Студент т как смесь гауссов


23

Используя t-распределение Стьюдента с k>0 степенями свободы, параметр местоположения и параметр шкалы имеют плотностьсls

Γ(k+12)Γ(k2kπs2){1+k1(xls)}(k+1)/2,

как показать, что распределение Стьюдента может быть записано как смесь гауссовских распределений, если , , и интегрирование плотности соединения чтобы получить предельную плотность ? Каковы параметры результирующего распределения как функции ?tXN(μ,σ2)τ=1/σ2Γ(α,β)f(x,τ|μ)f(x|μ)tμ,α,β

Я затерялся в исчислении, интегрируя условную плотность сустава с гамма-распределением.

Ответы:


31

PDF нормального распределения

fμ,σ(x)=12πσe(xμ)22σ2dx

но с точки зрения этоτ=1/σ2

gμ,τ(x)=τ2πeτ(xμ)22dx.

PDF-файл гамма-распределения

hα,β(τ)=1Γ(α)eτβτ1+αβαdτ.

Их произведение, слегка упрощенное простой алгеброй, поэтому

fμ,α,β(x,τ)=1βαΓ(α)2πeτ((xμ)22+1β)τ1/2+αdτdx.

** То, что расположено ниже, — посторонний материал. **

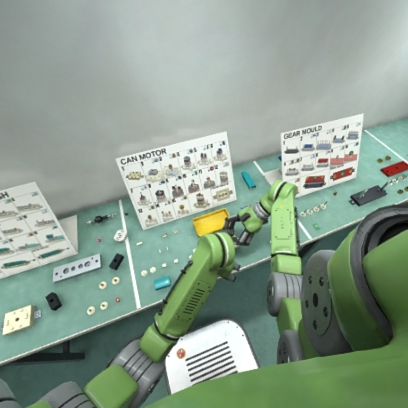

Его внутренняя часть, очевидно, имеет вид , что делает ее кратной гамма-функции при интегрировании во всем диапазоне от τ = 0 до τ = . Следовательно, этот интеграл является немедленным (полученным, если знать, что интеграл гамма-распределения равен единице), давая предельное распределениеexp(constant1×τ)×τconstant2dττ=0τ=

fμ,α,β(x)=βΓ(α+12)2πΓ(α)1(β2(xμ)2+1)α+12.

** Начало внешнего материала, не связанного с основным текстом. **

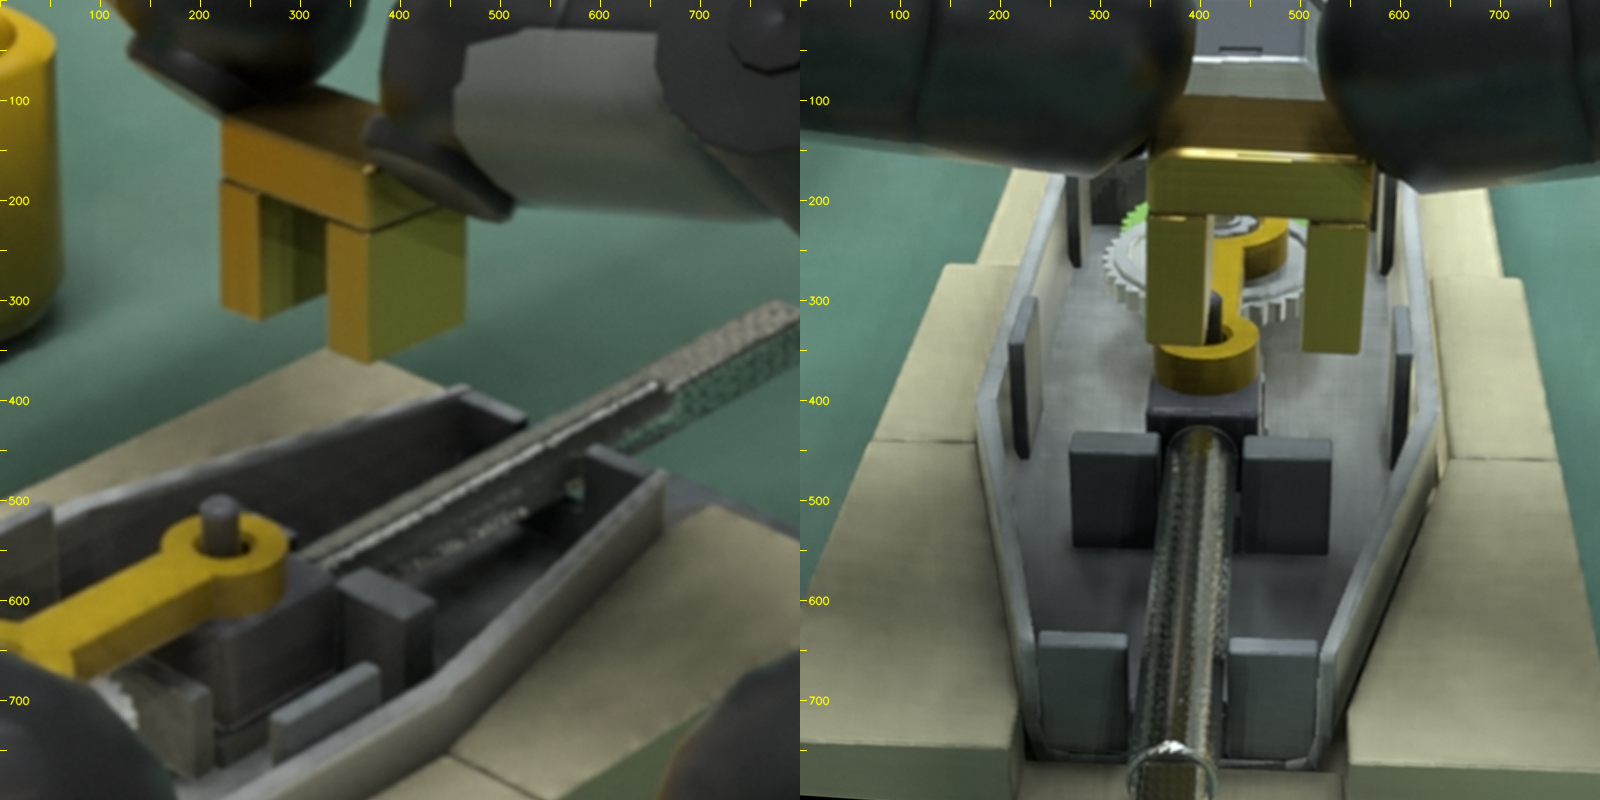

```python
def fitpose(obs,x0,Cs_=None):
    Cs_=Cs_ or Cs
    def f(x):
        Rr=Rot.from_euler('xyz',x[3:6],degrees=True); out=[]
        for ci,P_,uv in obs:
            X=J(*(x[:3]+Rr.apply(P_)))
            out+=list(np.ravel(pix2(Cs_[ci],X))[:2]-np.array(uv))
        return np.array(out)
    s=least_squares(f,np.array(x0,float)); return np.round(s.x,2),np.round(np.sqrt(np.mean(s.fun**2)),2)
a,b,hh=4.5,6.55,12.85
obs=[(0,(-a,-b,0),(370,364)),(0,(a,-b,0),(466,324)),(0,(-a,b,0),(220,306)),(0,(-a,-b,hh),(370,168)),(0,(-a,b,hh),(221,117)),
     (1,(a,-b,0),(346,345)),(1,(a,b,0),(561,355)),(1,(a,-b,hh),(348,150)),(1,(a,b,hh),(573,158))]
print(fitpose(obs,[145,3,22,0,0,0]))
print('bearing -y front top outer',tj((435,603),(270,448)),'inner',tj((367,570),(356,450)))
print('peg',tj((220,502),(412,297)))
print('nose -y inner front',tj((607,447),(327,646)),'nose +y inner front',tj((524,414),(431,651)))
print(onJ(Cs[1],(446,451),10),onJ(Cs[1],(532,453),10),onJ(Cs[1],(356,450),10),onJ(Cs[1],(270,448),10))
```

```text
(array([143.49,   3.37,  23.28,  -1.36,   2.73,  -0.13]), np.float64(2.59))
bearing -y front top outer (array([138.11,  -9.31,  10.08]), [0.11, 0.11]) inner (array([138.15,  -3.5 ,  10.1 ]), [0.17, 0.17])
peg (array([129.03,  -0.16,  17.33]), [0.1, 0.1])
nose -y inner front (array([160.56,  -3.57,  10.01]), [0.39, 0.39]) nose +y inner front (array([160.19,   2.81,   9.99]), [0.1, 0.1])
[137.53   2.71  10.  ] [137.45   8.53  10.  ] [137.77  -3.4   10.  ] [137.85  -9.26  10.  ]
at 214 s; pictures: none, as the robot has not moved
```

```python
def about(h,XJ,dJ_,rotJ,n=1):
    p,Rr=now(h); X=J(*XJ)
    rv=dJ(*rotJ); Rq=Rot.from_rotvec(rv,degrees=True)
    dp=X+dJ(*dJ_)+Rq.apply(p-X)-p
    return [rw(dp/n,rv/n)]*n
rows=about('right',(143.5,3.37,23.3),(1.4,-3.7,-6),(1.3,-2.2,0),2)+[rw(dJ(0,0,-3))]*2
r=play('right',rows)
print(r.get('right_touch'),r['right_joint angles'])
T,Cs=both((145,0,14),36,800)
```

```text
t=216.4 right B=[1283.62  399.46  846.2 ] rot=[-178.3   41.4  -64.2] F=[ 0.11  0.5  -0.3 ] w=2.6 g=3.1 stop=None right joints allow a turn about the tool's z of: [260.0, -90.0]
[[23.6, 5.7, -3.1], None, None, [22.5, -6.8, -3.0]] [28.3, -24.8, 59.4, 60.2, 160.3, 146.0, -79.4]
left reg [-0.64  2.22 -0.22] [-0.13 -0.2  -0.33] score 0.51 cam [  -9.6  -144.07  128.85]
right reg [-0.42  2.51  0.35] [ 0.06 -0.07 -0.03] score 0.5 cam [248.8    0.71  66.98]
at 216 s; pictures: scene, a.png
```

Пытаясь соответствовать шаблону , отведенный для распределения показывает , есть ошибка в вопросе: PDF для распределения Стьюдента Студенческого фактически пропорционаленt

1ks(11+k1(xls)2)k+12

(the power of (xl)/s is 2, not 1). Matching the terms indicates k=2α, l=μ, and s=1/αβ.

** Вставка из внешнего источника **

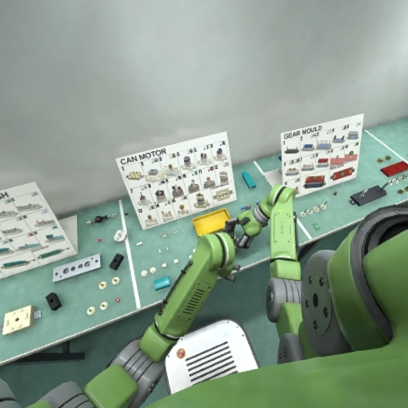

Notice that no Calculus was needed for this derivation: everything was a matter of looking up the formulas of the Normal and Gamma PDFs, carrying out some trivial algebraic manipulations involving products and powers, and matching patterns in algebraic expressions (in that order).


10
Inspired by this answer I made an animation of the t distribution as a mixture of normal distributions. It is available here: sumsar.net/blog/2013/12/t-as-a-mixture-of-normals
Rasmus Bååth

1
@whuber: Technically, for that kind of matching there is always an implicit use of calculus in your recognition that you can integrate out the gamma density using its known integral form. (This is the statistician's equivalent of hiding the broccoli by mixing it in with the meat and potatoes.) A clever way of hiding the calculus!
Reinstate Monica

1

I don't know the steps of the calculation, but I do know the results from some book (cannot remember which one...). I usually keep it in mind directly... :-) The Student t distribution with k degree freedom can be regarded as a Normal distribution with variance mixture Y, where Y follows inverse gamma distribution. More precisely, X~t(k),X=Y*Φ,where Y~IG(k/2,k/2),Φ is standard normal rv. I hope this could help you in some sense.


0

To simplify we assume mean 0. Using representation, we show the result for integer degrees of freedom.

1/τX=Y
is equivalent to a Gaussian mixture with that prior: conditioned on τ, Y is Gaussian with precision τ, and the prior τ is as desired. Then it remains to show that 1/τX is a t-distribution. We can write
τΓ(α,β)β2Γ(α,2)β2χ2(2α)
using a well-known result about gammas and Chi-squares (decompose a gamma as a sum of exponentials and combine the exponentials to normals to Chi squares) This in turn implies that
YX1(β/2)χ2(2α)
=Xαβχ2α2/(2α)
which is a scaled t with k=2α and s=1/αβ by variance of t. We can recenter our representation at μ and l would follow.

Используя наш сайт, вы подтверждаете, что прочитали и поняли нашу Политику в отношении файлов cookie и Политику конфиденциальности.
Licensed under cc by-sa 3.0 with attribution required.